一个合理的经验法则是，您不能完全更改传递的确切内容，因为调用者可以看到更改.传递指针是解决方法.

A reasonable rule of thumb is that you can't exactly change the exact thing that is passed is such a way that the caller sees the change. Passing pointers is the workaround.

传值:void fcn(int foo)

当按值传递时，你会得到一个值的副本.如果您更改函数中的值，无论您如何更改，调用者仍会看到原始值.

When passing by value, you get a copy of the value. If you change the value in your function, the caller still sees the original value regardless of your changes.

传值指针:void fcn(int* foo)

通过指针为您提供指针的副本——它指向与原始指针相同的内存位置.该内存位置是存储原件的位置.这使您可以更改指向的值.但是，您无法更改指向数据的实际指针，因为您只收到了该指针的副本.

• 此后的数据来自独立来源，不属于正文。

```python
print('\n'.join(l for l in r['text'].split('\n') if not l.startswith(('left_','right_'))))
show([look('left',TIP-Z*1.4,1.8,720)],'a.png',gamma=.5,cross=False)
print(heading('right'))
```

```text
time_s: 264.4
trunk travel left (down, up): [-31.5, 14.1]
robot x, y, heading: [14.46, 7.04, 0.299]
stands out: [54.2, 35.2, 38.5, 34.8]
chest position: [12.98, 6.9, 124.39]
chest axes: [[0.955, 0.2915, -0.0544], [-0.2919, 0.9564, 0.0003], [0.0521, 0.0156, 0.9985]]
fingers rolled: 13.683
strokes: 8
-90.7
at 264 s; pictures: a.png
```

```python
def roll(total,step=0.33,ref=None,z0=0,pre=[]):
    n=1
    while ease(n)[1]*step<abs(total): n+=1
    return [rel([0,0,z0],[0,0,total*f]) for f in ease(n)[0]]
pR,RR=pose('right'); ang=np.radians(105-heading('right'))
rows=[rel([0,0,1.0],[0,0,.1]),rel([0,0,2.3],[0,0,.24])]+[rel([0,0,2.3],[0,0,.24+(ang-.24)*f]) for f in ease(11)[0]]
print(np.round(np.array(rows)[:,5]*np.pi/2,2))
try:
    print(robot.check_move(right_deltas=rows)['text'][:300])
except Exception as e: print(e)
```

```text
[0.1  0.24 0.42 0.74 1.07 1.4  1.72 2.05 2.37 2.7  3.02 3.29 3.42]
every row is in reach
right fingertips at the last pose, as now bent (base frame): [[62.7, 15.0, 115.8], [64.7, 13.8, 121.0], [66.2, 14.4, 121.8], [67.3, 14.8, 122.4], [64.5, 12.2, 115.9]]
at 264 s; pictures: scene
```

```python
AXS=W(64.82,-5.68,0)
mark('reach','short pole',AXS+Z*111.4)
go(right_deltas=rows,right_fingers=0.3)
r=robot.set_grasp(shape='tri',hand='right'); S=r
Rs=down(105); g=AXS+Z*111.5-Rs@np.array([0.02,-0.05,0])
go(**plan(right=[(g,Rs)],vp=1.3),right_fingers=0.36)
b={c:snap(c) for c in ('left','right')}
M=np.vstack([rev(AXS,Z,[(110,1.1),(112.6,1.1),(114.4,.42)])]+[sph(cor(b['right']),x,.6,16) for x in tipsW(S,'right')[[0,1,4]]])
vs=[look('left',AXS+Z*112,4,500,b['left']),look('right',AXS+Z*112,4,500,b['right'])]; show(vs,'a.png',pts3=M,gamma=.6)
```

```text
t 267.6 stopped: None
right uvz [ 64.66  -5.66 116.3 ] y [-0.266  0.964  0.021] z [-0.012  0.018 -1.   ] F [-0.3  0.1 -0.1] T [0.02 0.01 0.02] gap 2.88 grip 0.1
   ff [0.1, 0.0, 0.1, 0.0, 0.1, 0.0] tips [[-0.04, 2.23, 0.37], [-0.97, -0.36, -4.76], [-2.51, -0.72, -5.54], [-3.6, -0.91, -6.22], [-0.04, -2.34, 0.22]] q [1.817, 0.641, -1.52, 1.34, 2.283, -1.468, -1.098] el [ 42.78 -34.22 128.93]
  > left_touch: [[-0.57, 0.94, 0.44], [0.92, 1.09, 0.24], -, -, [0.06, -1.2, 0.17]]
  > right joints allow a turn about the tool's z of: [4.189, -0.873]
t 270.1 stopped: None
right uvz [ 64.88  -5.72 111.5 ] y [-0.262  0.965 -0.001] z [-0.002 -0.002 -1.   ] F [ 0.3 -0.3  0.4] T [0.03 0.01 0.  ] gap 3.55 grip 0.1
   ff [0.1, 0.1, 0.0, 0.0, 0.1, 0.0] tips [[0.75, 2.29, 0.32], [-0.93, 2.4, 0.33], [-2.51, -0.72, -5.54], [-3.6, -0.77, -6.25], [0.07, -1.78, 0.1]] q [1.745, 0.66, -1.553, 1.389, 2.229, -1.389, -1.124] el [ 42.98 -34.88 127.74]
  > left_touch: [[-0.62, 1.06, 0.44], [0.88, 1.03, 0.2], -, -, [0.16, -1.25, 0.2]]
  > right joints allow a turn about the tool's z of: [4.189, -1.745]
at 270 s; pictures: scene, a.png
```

Passing by pointer gives you a copy of the pointer - it points to the same memory location as the original. This memory location is where the original is stored. This lets you change the pointed-to value. However, you can't change the actual pointer to the data since you only received a copy of the pointer.

将指针传递给值的指针:void fcn(int** foo)

您可以通过传递指向值的指针的指针来解决上述问题.如上所述，您可以更改该值，以便调用者可以看到更改，因为它与调用者代码使用的内存位置相同.出于同样的原因，您可以更改指向该值的指针.这让你可以在函数内分配内存并返回它；&arg2 = calloc(len);.您仍然无法更改指向指针的指针，因为这是您收到的副本.

You get around the above by passing a pointer to a pointer to a value. As above, you can change the value so that the caller will see the change because it's the same memory location as the caller code is using. For the same reason, you can change the pointer to the value. This lets you do such things as allocate memory within the function and return it; &arg2 = calloc(len);. You still can't change the pointer to the pointer, since that's the thing you recieve a copy of.